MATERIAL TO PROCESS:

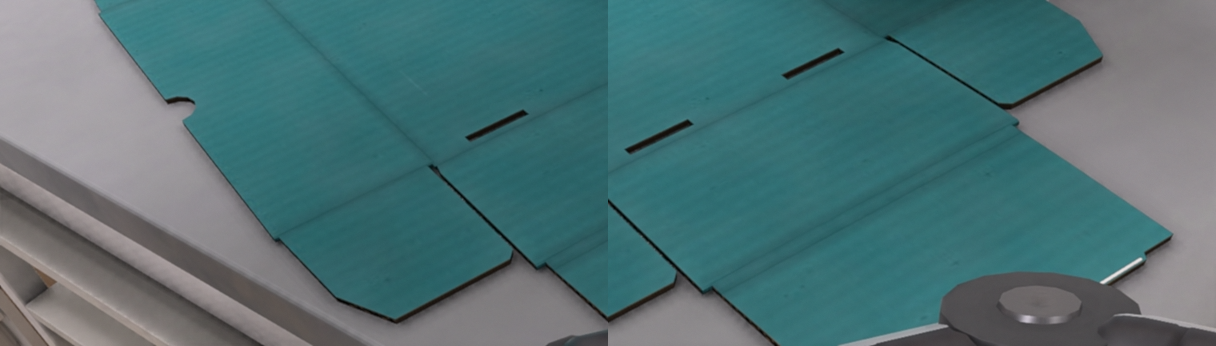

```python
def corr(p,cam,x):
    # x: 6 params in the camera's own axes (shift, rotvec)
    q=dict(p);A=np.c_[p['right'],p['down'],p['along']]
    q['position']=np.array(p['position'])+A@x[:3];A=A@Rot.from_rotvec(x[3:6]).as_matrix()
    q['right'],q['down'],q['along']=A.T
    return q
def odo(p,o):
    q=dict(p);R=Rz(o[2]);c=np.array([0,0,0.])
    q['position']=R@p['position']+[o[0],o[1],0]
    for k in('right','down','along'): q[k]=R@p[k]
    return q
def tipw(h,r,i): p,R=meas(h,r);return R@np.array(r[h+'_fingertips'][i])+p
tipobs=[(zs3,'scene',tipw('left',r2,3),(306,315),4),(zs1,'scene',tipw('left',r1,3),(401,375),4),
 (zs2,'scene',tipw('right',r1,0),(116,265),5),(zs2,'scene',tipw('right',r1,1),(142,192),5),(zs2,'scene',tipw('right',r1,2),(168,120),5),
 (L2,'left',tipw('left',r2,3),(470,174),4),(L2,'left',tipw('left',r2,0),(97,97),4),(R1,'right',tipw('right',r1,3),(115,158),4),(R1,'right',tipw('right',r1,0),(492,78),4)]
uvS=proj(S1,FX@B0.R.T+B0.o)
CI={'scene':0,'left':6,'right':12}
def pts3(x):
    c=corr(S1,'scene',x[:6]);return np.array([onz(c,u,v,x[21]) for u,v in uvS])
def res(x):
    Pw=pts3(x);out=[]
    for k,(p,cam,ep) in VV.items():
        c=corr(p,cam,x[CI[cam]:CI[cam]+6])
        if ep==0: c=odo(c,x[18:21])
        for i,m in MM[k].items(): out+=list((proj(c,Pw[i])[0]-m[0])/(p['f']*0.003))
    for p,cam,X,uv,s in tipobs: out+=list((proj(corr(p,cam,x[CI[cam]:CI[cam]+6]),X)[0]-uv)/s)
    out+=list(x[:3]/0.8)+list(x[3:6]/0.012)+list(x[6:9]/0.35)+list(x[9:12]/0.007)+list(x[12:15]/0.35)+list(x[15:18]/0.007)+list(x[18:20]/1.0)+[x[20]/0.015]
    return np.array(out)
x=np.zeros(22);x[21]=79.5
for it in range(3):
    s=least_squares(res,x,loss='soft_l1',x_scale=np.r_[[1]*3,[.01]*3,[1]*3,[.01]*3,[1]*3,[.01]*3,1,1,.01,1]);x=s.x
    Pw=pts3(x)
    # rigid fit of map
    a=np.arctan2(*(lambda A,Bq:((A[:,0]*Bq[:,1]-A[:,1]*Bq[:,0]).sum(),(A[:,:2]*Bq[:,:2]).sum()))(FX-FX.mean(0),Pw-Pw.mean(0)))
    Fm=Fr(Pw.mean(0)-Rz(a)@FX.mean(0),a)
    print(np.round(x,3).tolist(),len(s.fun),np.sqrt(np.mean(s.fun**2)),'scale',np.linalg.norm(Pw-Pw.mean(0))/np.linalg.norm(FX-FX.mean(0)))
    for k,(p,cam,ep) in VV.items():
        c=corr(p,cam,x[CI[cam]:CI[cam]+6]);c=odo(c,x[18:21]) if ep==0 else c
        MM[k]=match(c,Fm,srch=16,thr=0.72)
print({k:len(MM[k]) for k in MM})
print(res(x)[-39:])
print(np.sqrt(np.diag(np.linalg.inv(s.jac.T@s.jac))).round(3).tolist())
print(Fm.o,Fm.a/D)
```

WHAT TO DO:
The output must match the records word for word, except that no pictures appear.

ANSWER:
```python
def corr(p,cam,x):
    # x: 6 params in the camera's own axes (shift, rotvec)
    q=dict(p);A=np.c_[p['right'],p['down'],p['along']]
    q['position']=np.array(p['position'])+A@x[:3];A=A@Rot.from_rotvec(x[3:6]).as_matrix()
    q['right'],q['down'],q['along']=A.T
    return q
def odo(p,o):
    q=dict(p);R=Rz(o[2]);c=np.array([0,0,0.])
    q['position']=R@p['position']+[o[0],o[1],0]
    for k in('right','down','along'): q[k]=R@p[k]
    return q
def tipw(h,r,i): p,R=meas(h,r);return R@np.array(r[h+'_fingertips'][i])+p
tipobs=[(zs3,'scene',tipw('left',r2,3),(306,315),4),(zs1,'scene',tipw('left',r1,3),(401,375),4),
 (zs2,'scene',tipw('right',r1,0),(116,265),5),(zs2,'scene',tipw('right',r1,1),(142,192),5),(zs2,'scene',tipw('right',r1,2),(168,120),5),
 (L2,'left',tipw('left',r2,3),(470,174),4),(L2,'left',tipw('left',r2,0),(97,97),4),(R1,'right',tipw('right',r1,3),(115,158),4),(R1,'right',tipw('right',r1,0),(492,78),4)]
uvS=proj(S1,FX@B0.R.T+B0.o)
CI={'scene':0,'left':6,'right':12}
def pts3(x):
    c=corr(S1,'scene',x[:6]);return np.array([onz(c,u,v,x[21]) for u,v in uvS])
def res(x):
    Pw=pts3(x);out=[]
    for k,(p,cam,ep) in VV.items():
        c=corr(p,cam,x[CI[cam]:CI[cam]+6])
        if ep==0: c=odo(c,x[18:21])
        for i,m in MM[k].items(): out+=list((proj(c,Pw[i])[0]-m[0])/(p['f']*0.003))
    for p,cam,X,uv,s in tipobs: out+=list((proj(corr(p,cam,x[CI[cam]:CI[cam]+6]),X)[0]-uv)/s)
    out+=list(x[:3]/0.8)+list(x[3:6]/0.012)+list(x[6:9]/0.35)+list(x[9:12]/0.007)+list(x[12:15]/0.35)+list(x[15:18]/0.007)+list(x[18:20]/1.0)+[x[20]/0.015]
    return np.array(out)
x=np.zeros(22);x[21]=79.5
for it in range(3):
    s=least_squares(res,x,loss='soft_l1',x_scale=np.r_[[1]*3,[.01]*3,[1]*3,[.01]*3,[1]*3,[.01]*3,1,1,.01,1]);x=s.x
    Pw=pts3(x)
    # rigid fit of map
    a=np.arctan2(*(lambda A,Bq:((A[:,0]*Bq[:,1]-A[:,1]*Bq[:,0]).sum(),(A[:,:2]*Bq[:,:2]).sum()))(FX-FX.mean(0),Pw-Pw.mean(0)))
    Fm=Fr(Pw.mean(0)-Rz(a)@FX.mean(0),a)
    print(np.round(x,3).tolist(),len(s.fun),np.sqrt(np.mean(s.fun**2)),'scale',np.linalg.norm(Pw-Pw.mean(0))/np.linalg.norm(FX-FX.mean(0)))
    for k,(p,cam,ep) in VV.items():
        c=corr(p,cam,x[CI[cam]:CI[cam]+6]);c=odo(c,x[18:21]) if ep==0 else c
        MM[k]=match(c,Fm,srch=16,thr=0.72)
print({k:len(MM[k]) for k in MM})
print(res(x)[-39:])
print(np.sqrt(np.diag(np.linalg.inv(s.jac.T@s.jac))).round(3).tolist())
print(Fm.o,Fm.a/D)
```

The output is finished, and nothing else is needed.